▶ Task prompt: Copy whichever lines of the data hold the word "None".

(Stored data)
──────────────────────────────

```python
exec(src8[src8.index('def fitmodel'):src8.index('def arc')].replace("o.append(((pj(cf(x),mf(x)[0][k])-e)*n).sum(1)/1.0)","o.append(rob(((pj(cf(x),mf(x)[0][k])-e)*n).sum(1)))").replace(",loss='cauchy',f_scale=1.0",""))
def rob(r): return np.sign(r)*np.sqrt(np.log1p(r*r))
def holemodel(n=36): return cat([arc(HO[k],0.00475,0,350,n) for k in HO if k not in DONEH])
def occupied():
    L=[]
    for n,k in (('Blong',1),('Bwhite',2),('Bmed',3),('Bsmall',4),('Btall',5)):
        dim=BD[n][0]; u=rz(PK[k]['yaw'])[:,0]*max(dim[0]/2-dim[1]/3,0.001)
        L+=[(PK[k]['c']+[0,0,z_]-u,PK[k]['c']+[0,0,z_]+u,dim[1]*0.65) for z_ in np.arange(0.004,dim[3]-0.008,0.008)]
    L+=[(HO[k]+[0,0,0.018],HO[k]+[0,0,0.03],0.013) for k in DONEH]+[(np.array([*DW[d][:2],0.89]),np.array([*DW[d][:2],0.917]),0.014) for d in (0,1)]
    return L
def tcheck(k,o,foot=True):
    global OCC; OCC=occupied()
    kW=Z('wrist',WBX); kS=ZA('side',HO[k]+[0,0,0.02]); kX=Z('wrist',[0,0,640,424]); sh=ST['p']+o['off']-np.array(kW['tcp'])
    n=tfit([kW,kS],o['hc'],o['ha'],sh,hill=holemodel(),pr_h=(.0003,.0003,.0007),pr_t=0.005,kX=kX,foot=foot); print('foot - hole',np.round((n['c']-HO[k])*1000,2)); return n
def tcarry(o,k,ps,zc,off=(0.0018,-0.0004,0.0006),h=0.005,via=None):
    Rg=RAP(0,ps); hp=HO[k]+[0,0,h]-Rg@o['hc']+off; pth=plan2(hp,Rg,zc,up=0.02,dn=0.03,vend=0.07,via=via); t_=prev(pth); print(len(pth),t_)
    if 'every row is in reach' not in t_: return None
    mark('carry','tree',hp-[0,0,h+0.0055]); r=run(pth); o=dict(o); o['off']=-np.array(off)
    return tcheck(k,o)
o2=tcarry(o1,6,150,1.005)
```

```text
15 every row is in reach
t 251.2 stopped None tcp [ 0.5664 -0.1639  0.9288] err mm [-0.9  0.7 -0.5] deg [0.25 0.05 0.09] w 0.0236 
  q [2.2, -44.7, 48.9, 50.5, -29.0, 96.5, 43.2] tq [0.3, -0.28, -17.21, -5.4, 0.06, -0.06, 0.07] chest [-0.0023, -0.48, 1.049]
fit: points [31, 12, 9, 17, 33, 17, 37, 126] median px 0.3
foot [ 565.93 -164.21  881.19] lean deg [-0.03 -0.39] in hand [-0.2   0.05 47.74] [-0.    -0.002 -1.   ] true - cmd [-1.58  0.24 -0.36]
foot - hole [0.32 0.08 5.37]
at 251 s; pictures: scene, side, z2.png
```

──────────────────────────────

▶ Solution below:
def tcarry(o,k,ps,zc,off=(0.0018,-0.0004,0.0006),h=0.005,via=None):
    if 'every row is in reach' not in t_: return None
t 251.2 stopped None tcp [ 0.5664 -0.1639  0.9288] err mm [-0.9  0.7 -0.5] deg [0.25 0.05 0.09] w 0.0236 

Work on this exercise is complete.